Eines davon entdeckt er eines Tages zufällig in einem Versteck im
Dachgeschoss: Elsa (Thomasin McKenzie), eine jüdische Freundin der verstorbenen Schwester. Ein großer Schock, schließlich sind in der Fantasie des Jungen alle Juden Monster und die erste Begegnung der beiden ist dann ähnlich eines Horrorfilms im Stile von „The Ring“inszeniert.
Das ist nur eine von vielen Referenzen – das Hitlerjugendcamp, bei dem sich Jojo zu Beginn des Films zu bewähren versucht, wirkt wie eine perverse Version des Pfadfinderlagers aus Andersons „Moonrise Kingdom“. Und als der Junge eifrig „Sieg Heil!“rufend durch die Straßen läuft, ertönt dazu der deutsche BeatlesSong „Komm gib mir Deine Hand“und es werden historische Aufnahmen von fanatisch jubelnden jungen Nazideutschen hineingeschnitten – der Hitler-Wahn als „Beatlemania“.
Doch gerade als sich solche Ideen und der Slapstick-Hitler abzunutzen beginnen, zeigt der Film, dass er auch zu emotionalem Tiefgang fähig ist und Charaktere wie der desillusionierte Hitlerjugend-Ausbilder Klenzendorf (Sam Rockwell) deutlich komplexer sind als ihre anfänglichen Auftritte vermuten lassen. Dazu gesellen sich weitere Figuren wie Rebel Wilson als walkürenhafte Ausbilderin Fräulein Rahm, Stephen Merchant als beängstigend-schmieriger Gestapo-Offizier und der junge Archie Yates als Jojos zweitbester Freund (nach Hitler), eine absolute Entdeckung.
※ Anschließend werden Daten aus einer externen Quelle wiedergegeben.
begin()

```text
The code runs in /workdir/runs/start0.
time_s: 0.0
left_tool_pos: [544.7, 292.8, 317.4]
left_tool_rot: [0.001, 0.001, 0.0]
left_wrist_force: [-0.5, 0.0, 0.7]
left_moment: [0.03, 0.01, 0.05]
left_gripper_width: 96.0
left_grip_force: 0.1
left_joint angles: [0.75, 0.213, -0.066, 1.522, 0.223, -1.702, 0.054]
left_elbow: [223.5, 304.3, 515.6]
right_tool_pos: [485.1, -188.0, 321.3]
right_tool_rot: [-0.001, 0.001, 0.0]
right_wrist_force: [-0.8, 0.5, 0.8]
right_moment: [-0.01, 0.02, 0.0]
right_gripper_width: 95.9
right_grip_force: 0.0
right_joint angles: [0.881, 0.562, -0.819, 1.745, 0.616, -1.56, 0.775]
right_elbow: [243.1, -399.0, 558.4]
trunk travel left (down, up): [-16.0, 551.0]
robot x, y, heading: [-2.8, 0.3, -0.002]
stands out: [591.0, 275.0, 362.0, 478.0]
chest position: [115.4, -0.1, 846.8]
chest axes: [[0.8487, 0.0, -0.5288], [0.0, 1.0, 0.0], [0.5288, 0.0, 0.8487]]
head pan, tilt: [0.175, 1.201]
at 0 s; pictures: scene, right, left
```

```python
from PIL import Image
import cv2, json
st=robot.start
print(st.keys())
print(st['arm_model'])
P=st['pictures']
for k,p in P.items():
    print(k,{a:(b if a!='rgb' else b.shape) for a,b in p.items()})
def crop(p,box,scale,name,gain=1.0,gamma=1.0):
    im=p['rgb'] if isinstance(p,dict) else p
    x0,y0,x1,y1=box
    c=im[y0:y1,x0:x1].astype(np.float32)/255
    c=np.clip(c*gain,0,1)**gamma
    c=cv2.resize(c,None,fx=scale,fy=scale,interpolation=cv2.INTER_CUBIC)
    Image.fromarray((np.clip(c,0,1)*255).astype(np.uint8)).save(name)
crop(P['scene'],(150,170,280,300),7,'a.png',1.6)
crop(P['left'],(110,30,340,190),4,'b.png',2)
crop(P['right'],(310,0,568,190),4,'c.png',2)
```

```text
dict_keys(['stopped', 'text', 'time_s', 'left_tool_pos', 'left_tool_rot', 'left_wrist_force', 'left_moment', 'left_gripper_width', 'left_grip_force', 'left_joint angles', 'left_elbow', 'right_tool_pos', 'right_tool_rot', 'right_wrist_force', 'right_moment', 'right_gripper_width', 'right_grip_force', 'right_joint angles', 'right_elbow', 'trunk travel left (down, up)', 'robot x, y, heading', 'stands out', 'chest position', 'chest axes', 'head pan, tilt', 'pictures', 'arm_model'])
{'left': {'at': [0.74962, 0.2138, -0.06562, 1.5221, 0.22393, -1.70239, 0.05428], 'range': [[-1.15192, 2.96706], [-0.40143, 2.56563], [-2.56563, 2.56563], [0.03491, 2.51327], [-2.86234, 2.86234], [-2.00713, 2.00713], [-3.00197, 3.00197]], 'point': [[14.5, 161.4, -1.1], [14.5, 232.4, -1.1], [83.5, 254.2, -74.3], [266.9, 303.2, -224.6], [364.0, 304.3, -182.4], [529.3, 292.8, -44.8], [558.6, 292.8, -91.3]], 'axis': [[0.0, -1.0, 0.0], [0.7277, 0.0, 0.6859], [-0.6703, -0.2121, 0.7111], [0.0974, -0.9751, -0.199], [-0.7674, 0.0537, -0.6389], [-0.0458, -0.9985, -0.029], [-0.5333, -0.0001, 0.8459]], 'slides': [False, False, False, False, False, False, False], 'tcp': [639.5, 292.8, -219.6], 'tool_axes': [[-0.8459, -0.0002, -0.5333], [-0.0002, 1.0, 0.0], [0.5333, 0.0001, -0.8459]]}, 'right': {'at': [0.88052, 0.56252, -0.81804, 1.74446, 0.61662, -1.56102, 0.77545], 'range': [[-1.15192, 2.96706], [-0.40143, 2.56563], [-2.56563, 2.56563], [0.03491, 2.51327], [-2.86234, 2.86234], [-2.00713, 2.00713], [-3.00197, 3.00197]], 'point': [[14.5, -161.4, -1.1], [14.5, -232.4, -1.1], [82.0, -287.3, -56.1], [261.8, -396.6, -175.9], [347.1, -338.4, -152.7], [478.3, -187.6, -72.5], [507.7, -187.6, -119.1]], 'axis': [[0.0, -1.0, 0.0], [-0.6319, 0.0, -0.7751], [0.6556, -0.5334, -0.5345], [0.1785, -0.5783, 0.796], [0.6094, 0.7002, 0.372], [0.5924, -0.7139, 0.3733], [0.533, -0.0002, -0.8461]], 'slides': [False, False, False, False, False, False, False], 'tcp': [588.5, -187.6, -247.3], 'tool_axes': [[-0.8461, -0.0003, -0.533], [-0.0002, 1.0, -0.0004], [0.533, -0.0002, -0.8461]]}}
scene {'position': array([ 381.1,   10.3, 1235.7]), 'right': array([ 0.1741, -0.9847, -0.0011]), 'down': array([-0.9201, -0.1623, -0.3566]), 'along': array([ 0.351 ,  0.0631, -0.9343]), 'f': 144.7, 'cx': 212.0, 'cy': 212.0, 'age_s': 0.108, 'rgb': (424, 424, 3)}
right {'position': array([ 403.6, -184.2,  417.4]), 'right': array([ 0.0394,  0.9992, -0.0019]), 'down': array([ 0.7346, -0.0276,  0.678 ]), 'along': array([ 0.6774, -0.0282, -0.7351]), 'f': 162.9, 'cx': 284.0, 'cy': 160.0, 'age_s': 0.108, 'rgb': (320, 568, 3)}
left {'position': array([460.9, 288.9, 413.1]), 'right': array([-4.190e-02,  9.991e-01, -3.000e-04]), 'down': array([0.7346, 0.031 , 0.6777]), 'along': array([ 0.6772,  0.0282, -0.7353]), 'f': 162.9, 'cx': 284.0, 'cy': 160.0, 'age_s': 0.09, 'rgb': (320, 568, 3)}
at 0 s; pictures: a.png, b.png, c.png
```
Somit ist der Film „Jojo Rabbit“weitaus mehr als nur eine Farce, sondern vielmehr auch eine beachtliche Geschichte über das Erwachsenwerden und die Fähigkeit zum eigenständigen Denken.
Die Oscar-Jury belohnte dieses Experiment, bei dem vieles hätte schief laufen können, mit sechs Nominierungen, darunter für den besten Film, das beste adaptierte Drehbuch und Johansson als beste Nebendarstellerin.
Regie: Taika Waititi, USA 2018, 108 Minuten, FSK: ab 12. Mit Roman Griffin Davis, Thomasin McKenzie, Scarlett Johansson.